Not only has cannabis not been shown to lend a creative hand, several large studies go further and highlight the detrimental effects of long-term use on the brain. Professor Zalesky from the University of Melbourne examined MRI scans of marijuana users and found that the neural connections between the two hemispheres were impaired, relative to the non-users. As well as this, the earlier someone started smoking, the more pronounced the impairments were. A New Zealand study followed over a thousand people from birth until the age of 38 and found that those who started smoking cannabis during their teenage years had a lower IQ in their thirties than they did in their childhood. As in the study by Zalesky, those who were youngest when they started smoking and those who smoked most heavily showed the greatest decline in cognitive performance.

It is unclear the extent to which abstinence can alleviate the negative long-term effects, but we know that the neuroplasticity of the brain makes it remarkably good at compensating for damage. While a 2014 study found that cognitive impairments associated with cannabis use can persist even after abstinence, a different experiment found no cognitive defects in former users after only three months of going cold-turkey.

Perhaps the most serious side-effect is the evidence linking cannabis use to an increased risk of developing psychosis. A Swedish study of 45,000 individuals found that those who used high amounts of cannabis were six times more likely to develop schizophrenia. The higher the THC content, the greater the risk, and Dr Johnny Connolly, University of Limerick, claims that this can be seen in Ireland, where the THC of cannabis and the rate of drug induced psychosis are both rising.

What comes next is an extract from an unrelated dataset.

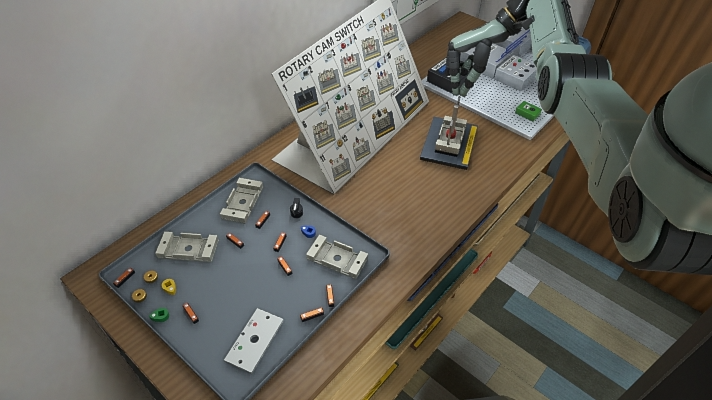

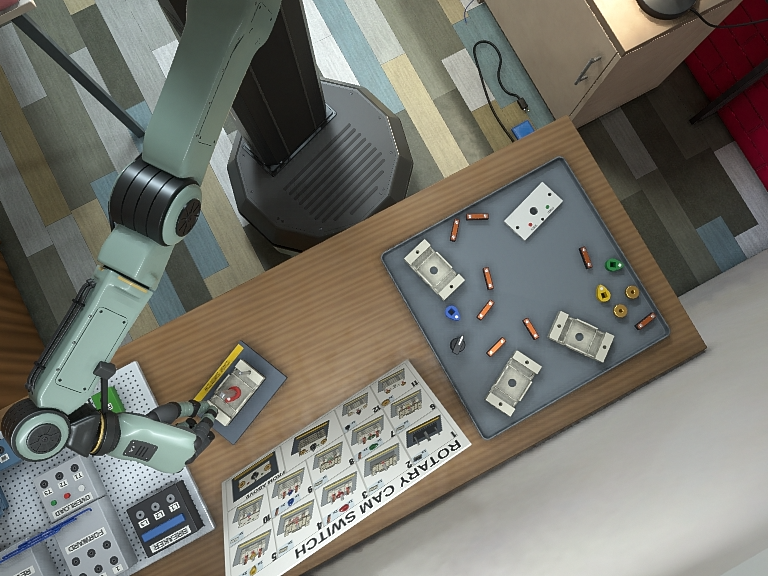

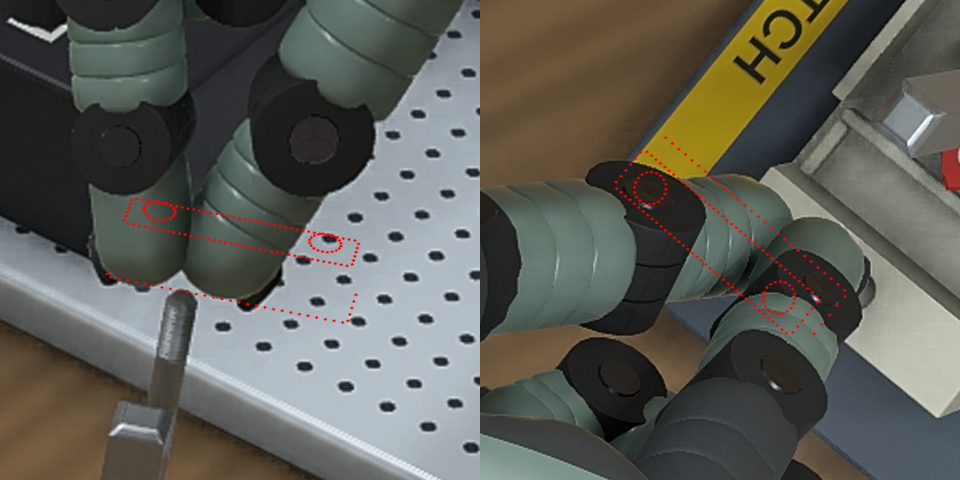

Cannabis use may provide short-term relief from anxiety because THC binds to cannabinoid receptors in the amygdala, reducing the brain’s threat response. However, while some suggest it as a treatment for mental disorders like anxiety, the consensus of medical professionals is that using cannabis will ultimately exacerbate any underlying conditions. The plant is not without any medicinal value though, and some benefits for treating specific conditions have already been identified. For example, there is evidence that THC and CBD medications can help people diagnosed with multiple sclerosis, and CBD can reduce seizures in children with Dravet syndrome.

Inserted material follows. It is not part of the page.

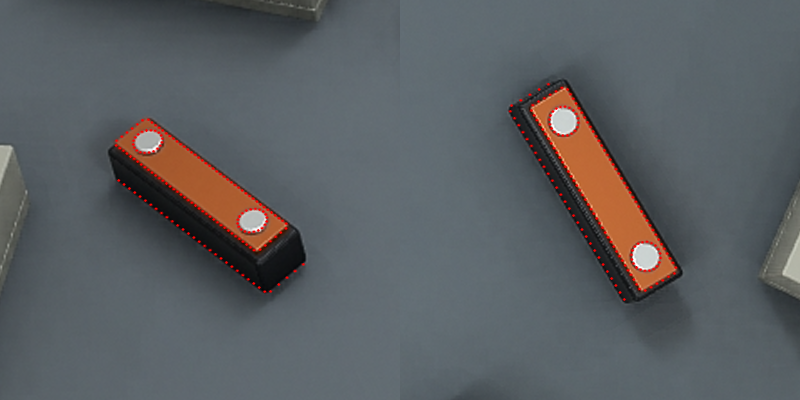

While the question of prevention and prohibition versus education and decriminalization is not straightforward, it is clear that legislation is currently outpacing our scientific understanding of the drug. Establishing the positive and negative effects of cannabis should be a research priority as the information is needed to shape the public debate. In many respects, the Canadian situation should provide a novel research opportunity for this.